On rencontre aussi une certaine frustration de la part de gens qui pensaient qu'ils allaient participer à la construction du Parc et à ses actions, et qui ont l'impression d'être tenus à l'écart :

« Le Parc ? On ne sait pratiquement rien sur le Parc. Il y a bien un journal qui est sorti, une fois, peut-être deux, mais c’est tout. On a une copine qui travaille dans une commission du Parc. C’est elle qui nous a expliqué pour les 4 maisons : nature, tourisme, Châtelard et Ecole, je crois ? Enfin bon, sinon, on n’aurait peut-être jamais su. Il n’y a pas assez de retour par rapport à la population. Ça nous intéresserait beaucoup de nous y investir, mais la population n’est pas invitée. Ils n’ont peut-être rien à faire de notre avis. Au début, quand on est passé Parc, j’ai dû avoir, ou par le biais d’une copine qui ramenait les bulletins du Parc, il me semble, parce qu’elle savait que ça m’intéressait, pour expliquer les budgets et les trucs. Mais 5 ans après, on ne sait rien. On voit des choses se faire. Il y a des panneaux, la fruitière est aménagée. On suppose que c’est avec les subventions du Parc, mais on ne sait pas ce qu’il y a derrière ces trucs. Ça me fait l’effet de quelque-chose de très fermé, de secret. Je ne suis pas la seule, mais peut-être moi particulièrement, parce que j’aurais aimé m’y investir, participer. »

(Néo-rurale)

Au total, il semblerait que de nombreux habitants des Bauges éprouvent un sentiment de dépossession à l'égard d'une institution dans laquelle ils pensaient avoir leur place. Le Parc ne leur paraît pas fait pour eux.

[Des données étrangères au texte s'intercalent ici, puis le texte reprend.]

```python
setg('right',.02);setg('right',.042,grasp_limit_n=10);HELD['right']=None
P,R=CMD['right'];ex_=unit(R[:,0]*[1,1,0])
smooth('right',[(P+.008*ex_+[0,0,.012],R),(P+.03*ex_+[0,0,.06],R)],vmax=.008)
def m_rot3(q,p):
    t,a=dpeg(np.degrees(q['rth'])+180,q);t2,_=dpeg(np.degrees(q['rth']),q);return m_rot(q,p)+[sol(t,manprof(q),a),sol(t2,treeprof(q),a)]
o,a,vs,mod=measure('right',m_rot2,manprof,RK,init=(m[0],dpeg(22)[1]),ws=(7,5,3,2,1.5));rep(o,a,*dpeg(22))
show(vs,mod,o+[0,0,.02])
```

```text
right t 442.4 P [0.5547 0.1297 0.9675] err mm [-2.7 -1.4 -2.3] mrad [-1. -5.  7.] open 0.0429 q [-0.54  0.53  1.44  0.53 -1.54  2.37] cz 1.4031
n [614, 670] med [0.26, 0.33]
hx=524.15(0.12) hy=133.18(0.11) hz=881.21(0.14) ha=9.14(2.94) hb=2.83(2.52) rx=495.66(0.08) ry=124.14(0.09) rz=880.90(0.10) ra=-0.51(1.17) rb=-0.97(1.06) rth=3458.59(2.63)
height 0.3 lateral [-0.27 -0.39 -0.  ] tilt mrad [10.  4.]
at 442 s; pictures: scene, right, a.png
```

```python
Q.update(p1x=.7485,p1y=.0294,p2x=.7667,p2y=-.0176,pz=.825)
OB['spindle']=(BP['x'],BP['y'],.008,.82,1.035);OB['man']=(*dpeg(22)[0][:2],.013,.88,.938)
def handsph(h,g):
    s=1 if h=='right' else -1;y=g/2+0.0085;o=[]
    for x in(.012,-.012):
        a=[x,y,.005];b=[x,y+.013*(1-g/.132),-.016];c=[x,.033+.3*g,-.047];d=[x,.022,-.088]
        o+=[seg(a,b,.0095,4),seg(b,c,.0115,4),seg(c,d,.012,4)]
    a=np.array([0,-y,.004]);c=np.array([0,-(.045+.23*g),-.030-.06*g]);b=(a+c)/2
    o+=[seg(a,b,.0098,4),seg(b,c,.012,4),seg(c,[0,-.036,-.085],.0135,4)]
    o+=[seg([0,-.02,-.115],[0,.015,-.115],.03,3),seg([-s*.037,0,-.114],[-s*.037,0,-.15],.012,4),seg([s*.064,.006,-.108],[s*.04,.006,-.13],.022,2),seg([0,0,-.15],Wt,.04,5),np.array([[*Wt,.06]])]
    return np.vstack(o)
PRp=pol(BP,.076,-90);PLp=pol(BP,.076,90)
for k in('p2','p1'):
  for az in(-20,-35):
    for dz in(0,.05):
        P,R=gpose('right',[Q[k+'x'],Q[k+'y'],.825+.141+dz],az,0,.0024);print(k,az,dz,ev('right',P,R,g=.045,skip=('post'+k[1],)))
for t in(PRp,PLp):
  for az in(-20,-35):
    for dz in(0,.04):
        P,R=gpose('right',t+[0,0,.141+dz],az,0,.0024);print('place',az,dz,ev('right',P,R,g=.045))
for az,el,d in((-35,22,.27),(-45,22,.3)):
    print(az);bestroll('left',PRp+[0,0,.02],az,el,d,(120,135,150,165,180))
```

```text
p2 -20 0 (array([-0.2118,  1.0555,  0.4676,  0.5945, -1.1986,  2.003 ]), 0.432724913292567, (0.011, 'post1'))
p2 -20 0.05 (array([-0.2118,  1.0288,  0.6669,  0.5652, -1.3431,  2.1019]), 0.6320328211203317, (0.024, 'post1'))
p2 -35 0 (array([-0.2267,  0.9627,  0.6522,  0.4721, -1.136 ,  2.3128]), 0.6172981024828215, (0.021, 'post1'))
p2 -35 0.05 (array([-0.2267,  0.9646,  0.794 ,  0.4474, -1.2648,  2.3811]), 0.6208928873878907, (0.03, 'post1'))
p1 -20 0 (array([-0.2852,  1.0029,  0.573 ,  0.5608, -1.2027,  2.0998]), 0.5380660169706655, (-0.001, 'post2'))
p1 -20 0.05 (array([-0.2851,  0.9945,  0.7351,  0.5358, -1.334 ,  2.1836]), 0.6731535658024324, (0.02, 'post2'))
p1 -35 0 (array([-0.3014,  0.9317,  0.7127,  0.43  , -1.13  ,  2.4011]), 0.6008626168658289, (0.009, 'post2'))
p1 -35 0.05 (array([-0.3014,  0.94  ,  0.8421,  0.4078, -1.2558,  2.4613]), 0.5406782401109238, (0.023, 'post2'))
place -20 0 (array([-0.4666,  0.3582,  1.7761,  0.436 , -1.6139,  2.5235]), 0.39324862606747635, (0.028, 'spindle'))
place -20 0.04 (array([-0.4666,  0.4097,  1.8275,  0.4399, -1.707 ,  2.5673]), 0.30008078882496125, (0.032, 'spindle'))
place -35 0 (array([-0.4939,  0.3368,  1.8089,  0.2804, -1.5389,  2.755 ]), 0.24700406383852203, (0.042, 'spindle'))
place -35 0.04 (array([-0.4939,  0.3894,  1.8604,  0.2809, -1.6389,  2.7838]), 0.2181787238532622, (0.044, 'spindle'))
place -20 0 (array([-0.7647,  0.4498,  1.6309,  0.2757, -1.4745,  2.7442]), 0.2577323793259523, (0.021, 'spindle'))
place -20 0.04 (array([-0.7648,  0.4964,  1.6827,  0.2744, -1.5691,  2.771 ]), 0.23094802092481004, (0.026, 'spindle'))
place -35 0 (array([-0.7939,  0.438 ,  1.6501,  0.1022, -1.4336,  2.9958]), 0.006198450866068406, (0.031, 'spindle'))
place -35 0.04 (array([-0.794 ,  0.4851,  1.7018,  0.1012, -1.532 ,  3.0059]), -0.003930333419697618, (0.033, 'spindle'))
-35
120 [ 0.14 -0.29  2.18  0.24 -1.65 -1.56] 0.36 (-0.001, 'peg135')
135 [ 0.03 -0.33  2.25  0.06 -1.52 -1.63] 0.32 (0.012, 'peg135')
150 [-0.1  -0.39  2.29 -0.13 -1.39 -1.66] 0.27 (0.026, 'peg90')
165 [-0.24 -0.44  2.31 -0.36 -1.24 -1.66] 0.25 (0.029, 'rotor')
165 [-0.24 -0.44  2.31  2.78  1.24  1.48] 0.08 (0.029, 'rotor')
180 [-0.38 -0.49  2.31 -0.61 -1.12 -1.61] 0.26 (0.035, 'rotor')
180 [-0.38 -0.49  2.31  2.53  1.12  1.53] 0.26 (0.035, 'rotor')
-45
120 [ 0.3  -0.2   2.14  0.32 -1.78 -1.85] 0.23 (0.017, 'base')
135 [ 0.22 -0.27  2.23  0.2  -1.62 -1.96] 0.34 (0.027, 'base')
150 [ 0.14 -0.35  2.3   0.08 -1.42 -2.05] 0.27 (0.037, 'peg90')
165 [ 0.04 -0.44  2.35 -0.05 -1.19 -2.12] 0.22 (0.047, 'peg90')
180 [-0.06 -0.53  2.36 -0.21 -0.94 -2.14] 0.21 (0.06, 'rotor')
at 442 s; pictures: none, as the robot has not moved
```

Qu'y a-t-il derrière ces critiques ? Que signifient-elles exactement ? Leur existence paraît au premier abord surprenante. En effet, les objectifs de la charte ont été définis à l'aide des élus et des acteurs concernés du territoire, et le Parc a tenu nombre des engagements qu'il y avait pris. Ainsi, la tome des Bauges a obtenu une Appellation d'Origine Contrôlée en 2002. La maison faune-flore a ouvert ses portes à École. La chartreuse d'Aillon est en passe d'être restaurée. Les professionnels de différents filières ont pu se rencontrer et se fédérer, ce dont, globalement, ils se félicitent. La fréquentation touristique du massif augmente, ainsi que sa notoriété. Le canton du Châtelard continue à attirer de nouveaux habitants, et tous semblent heureux de ce nouveau dynamisme. Le Parc peut donc être considéré au vu de ces résultats comme une réussite. Pourquoi n'est-ce pas le cas aux yeux des habitants de son territoire ?

Pour mieux le comprendre, je vais étudier dans le détail quatre opérations de mise en valeur patrimoniale dans lesquelles le Parc est impliqué. Nous verrons pourquoi celles-ci suscitent conflits et controverses.

Notes
144.

Vivre en Bauges n° 8, printemps 2002.